A five distance theorem for Kronecker sequences

TL;DR

This paper generalizes the three distance theorem to higher dimensions, establishing upper bounds on the number of possible distances between points in Kronecker sequences modulo lattices, with results varying by dimension and Diophantine properties.

Contribution

It proves a five-distance upper bound in two dimensions for all sequences and almost surely attains this bound, extending the three distance theorem to higher dimensions with explicit bounds.

Findings

In 2D, at most 5 distances occur for all sequences.

Almost every sequence exhibits 5 distances infinitely often in 2D.

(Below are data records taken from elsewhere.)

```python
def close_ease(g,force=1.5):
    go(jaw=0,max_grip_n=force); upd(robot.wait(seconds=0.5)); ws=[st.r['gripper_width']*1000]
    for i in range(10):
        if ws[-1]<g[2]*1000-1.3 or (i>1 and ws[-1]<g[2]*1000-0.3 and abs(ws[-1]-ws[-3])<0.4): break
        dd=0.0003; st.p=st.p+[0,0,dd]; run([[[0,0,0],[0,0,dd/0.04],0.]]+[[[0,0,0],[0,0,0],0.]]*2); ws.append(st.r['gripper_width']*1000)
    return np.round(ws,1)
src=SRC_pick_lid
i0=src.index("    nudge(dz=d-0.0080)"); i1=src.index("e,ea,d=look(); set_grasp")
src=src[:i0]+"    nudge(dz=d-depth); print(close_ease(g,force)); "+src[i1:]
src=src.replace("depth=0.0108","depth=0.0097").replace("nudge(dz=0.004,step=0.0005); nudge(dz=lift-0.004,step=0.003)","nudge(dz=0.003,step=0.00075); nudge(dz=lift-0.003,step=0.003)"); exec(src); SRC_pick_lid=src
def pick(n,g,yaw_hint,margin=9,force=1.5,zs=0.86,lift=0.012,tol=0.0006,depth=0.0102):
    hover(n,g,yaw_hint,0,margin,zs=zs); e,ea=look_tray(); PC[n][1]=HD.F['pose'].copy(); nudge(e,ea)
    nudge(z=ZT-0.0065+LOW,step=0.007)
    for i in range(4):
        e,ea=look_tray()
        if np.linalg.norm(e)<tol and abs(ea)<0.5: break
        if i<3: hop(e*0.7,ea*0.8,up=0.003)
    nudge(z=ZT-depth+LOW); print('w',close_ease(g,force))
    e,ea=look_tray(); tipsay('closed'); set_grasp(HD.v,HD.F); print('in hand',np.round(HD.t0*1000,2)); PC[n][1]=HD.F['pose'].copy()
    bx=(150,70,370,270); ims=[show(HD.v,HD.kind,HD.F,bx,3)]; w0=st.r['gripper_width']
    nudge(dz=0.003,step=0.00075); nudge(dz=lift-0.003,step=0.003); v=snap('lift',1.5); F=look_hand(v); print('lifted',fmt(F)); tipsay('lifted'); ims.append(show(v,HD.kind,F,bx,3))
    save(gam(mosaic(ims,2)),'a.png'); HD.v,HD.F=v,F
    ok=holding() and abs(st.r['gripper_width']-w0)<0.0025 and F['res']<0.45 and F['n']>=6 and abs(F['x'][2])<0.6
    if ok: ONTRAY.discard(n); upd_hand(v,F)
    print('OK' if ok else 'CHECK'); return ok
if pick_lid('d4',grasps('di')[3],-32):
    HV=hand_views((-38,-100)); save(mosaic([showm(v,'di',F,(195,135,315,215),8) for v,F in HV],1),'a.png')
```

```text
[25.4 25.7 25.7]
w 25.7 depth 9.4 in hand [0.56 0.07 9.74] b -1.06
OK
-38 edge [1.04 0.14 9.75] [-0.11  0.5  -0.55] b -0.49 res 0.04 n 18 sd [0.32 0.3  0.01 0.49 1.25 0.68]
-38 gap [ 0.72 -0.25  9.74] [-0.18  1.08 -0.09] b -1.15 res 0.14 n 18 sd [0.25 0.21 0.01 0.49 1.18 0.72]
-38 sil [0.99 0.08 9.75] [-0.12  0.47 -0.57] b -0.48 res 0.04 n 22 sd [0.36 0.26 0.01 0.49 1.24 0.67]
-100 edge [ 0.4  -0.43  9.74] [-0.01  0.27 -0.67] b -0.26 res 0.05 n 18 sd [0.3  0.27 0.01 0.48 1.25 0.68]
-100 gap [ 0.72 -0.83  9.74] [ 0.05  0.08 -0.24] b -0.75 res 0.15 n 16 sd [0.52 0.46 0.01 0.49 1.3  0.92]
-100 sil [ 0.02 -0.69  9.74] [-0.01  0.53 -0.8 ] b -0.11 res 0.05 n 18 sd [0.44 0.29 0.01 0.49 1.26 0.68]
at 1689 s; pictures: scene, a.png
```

Higher dimensions have explicit but less precise bounds, e.g., 13 in 3D.

Abstract

The three distance theorem (also known as the three gap theorem or Steinhaus problem) states that, for any given real number $\alpha$ and integer $N$, there are at most three values for the distances between consecutive elements of the Kronecker sequence $\alpha, 2\alpha,\ldots, N\alpha$ mod 1. In this paper we consider a natural generalisation of the three distance theorem to the higher dimensional Kronecker sequence $\vec\alpha, 2\vec\alpha,\ldots, N\vec\alpha$ modulo an integer lattice. We prove that in two dimensions there are at most five values that can arise as a distance between nearest neighbors, for all choices of $\vec\alpha$ and $N$. Furthermore, for almost every $\vec\alpha$, five distinct distances indeed appear for infinitely many $N$ and hence five is the best possible general upper bound. In higher dimensions we have similar explicit, but less precise, upper bounds. For instance in three dimensions our bound is 13, though we conjecture the truth to be 9. We furthermore study the number of possible distances from a point to its nearest neighbor in a restricted cone of directions. This may be viewed as a generalisation of the gap length in one dimension. For large cone angles we use geometric arguments to produce explicit bounds directly analogous to the three distance theorem. For small cone angles we use ergodic theory of homogeneous flows in the space of unimodular lattices to show that the number of distinct lengths is (a) unbounded for almost all $\vec\alpha$ and (b) bounded for $\vec\alpha$ that satisfy certain Diophantine conditions.